A mulher em Chico
Não é uma questão de inspiração ou fonte de conteúdo. Cada mulher contém em si uma percepção única que foge das páginas das revistas ou jornais. Sim: pode ser fruto de revistas e jornais, mas chora algo muito maior do que o superficial das notícias periódicas. É periódico, cotidiano: é algo demorado, precioso, cuja validade não está no que se vê, mas no que sente.
Se cada mulher é um universo a ser explorado, qual seria o melhor método de exploração? Talvez deixar o romantismo de lado e observar aquilo que queima que demora a deglutir, que impele o choro e versa gotas de uma realidade que não queria ser. Uma realidade que, mesmo escrita, não quer ser. Quem já não se enganou nos versos de Chico, versando frases e explorando metáforas que descortinam algo tão evidente e tão imperceptível?
Dessa forma, a partir de uma valorização da mulher através dos olhos de um homem que sabe se colocar como promotor e promovido dentro do contexto exploratório feminino é que o autor consegue emendar pontos reveladores da vida cotidiana em uma trama de versos.

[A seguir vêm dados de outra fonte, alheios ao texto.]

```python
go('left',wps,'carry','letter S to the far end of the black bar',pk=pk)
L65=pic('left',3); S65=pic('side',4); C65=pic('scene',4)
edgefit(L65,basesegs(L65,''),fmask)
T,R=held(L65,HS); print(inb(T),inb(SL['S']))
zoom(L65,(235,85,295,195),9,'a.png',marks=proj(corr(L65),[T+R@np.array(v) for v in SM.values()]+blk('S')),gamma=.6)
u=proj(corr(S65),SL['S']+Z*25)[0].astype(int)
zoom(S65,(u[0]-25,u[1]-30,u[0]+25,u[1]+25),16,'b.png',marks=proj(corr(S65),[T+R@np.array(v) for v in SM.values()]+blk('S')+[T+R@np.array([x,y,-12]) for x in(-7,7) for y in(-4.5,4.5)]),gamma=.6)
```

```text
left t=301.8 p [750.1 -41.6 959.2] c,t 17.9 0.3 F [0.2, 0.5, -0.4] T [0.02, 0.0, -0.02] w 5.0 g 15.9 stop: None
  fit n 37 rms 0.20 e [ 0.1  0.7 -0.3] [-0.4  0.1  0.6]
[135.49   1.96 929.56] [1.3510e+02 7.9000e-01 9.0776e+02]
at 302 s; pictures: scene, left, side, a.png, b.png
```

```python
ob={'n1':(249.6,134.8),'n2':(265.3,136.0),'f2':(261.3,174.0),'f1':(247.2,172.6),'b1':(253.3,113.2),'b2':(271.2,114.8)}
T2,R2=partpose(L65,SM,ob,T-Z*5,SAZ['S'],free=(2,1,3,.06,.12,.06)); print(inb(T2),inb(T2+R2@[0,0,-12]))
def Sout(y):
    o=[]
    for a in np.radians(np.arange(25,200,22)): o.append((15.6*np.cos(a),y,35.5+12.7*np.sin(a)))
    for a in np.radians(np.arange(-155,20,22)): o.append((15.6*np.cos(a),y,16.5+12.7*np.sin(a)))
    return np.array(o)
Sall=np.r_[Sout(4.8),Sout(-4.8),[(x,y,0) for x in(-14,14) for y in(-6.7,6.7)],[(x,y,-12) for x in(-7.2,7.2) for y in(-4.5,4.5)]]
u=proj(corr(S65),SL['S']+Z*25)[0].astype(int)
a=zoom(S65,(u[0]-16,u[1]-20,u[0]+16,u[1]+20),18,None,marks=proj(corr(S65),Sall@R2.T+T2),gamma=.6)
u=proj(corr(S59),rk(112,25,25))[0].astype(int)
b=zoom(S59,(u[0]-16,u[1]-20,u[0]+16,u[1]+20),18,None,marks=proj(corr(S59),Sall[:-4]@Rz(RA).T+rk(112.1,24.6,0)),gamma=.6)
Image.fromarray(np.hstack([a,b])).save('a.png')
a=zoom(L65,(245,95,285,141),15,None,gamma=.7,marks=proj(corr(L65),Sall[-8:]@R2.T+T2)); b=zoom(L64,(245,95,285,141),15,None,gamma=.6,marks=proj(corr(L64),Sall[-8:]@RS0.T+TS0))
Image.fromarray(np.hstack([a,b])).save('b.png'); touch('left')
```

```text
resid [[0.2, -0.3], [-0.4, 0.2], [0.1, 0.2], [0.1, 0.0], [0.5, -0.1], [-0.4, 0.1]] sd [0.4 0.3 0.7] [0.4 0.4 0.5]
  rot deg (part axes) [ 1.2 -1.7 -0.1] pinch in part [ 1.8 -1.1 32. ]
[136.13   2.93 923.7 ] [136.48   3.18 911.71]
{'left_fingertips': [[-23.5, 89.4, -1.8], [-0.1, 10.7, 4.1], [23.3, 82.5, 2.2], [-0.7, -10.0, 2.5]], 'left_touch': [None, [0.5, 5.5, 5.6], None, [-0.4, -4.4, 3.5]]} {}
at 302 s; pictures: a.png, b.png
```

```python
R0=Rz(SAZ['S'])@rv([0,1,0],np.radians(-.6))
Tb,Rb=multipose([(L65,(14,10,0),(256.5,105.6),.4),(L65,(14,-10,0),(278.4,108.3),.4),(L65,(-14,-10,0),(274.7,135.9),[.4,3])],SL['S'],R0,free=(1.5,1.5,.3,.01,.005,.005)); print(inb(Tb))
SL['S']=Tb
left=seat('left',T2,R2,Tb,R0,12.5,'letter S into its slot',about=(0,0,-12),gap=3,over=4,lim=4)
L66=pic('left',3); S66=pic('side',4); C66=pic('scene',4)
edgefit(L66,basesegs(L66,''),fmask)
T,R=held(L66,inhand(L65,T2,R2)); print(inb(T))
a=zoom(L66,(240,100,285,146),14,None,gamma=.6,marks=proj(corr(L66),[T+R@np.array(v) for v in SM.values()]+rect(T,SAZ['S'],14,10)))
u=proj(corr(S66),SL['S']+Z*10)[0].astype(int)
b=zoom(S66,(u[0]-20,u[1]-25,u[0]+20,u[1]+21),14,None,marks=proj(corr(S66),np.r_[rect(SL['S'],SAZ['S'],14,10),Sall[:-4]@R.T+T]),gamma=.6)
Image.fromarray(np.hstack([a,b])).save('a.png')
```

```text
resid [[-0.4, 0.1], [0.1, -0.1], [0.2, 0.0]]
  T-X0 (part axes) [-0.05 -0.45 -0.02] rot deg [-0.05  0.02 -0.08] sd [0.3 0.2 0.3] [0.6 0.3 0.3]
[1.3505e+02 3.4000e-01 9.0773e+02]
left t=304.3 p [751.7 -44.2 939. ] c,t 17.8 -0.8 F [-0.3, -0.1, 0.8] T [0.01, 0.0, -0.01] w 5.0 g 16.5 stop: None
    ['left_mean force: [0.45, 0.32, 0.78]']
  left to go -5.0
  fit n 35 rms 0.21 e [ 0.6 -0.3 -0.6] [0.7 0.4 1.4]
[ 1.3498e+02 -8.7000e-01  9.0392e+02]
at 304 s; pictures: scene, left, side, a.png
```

Pois, da quantidade de mulheres escritas por Chico Buarque, me ocorreu de falar justo dessa, a mãe do guri. Olha aí. Ressalva: é muito difícil escolher. Se tratando de mulheres, muito mais difícil: observe a quantidade de características diferentes em cada universo; tantos motivos que riem tantos motivos que choram: nunca os mesmos. É muito difícil. Tal dificuldade se transfere também para as mulheres Holandesas. Gente, a sem açúcar, o vi oleira, a que faz tudo sempre igual, as gregas, as noiva do caubói, ou mesmo as outras três. Muito difícil. Prefiro me abster da responsabilidade e ficar com a mãe. A mãe deve ser sempre a primeira opção. Nesse caso, também.
Das estrofes de “meu guri”, emerge a história de uma mulher marginalizada que vê no acaso do filho que nasce sem querer, a oportunidade de ir pra “lá”, de conseguir uma condição melhor de vida. Uma mulher perdida no constrangimento de empilhar todas as fichas na vida exterior de um filho rebentado é surpreendida por um caso de sucesso (“e ele chega”). Uma mulher confundida por um suor de trabalho que é de fuga da polícia; que mal supõe o responsável pela onda de assalto estar um horror. Uma mulher inocente, que confunde a morte do filho com um momento de um menino lindo de papo pro ar. Que enxerga nas manchetes do jornal um alvoroço extremo pra tão pouco caso. Isso é demais, seu moço. Afinal, ele disse que chegava lá. Não disse? É tão óbvio.
Essa não é uma mãe de uma propaganda de fraldas, certo? De fato, não é. É uma mãe. Mãe normal. É um Chico. É uma mulher que chora que sente que corta e sangra. As mulheres passam por Chico Buarque como se fossem uma brisa. Dá pra ver a arquitetura na composição das frases, mas dá pra notar que as mulheres não são frutos de pensamentos. São sentimentos. Finalmente, os versos sentem como sentem as mulheres.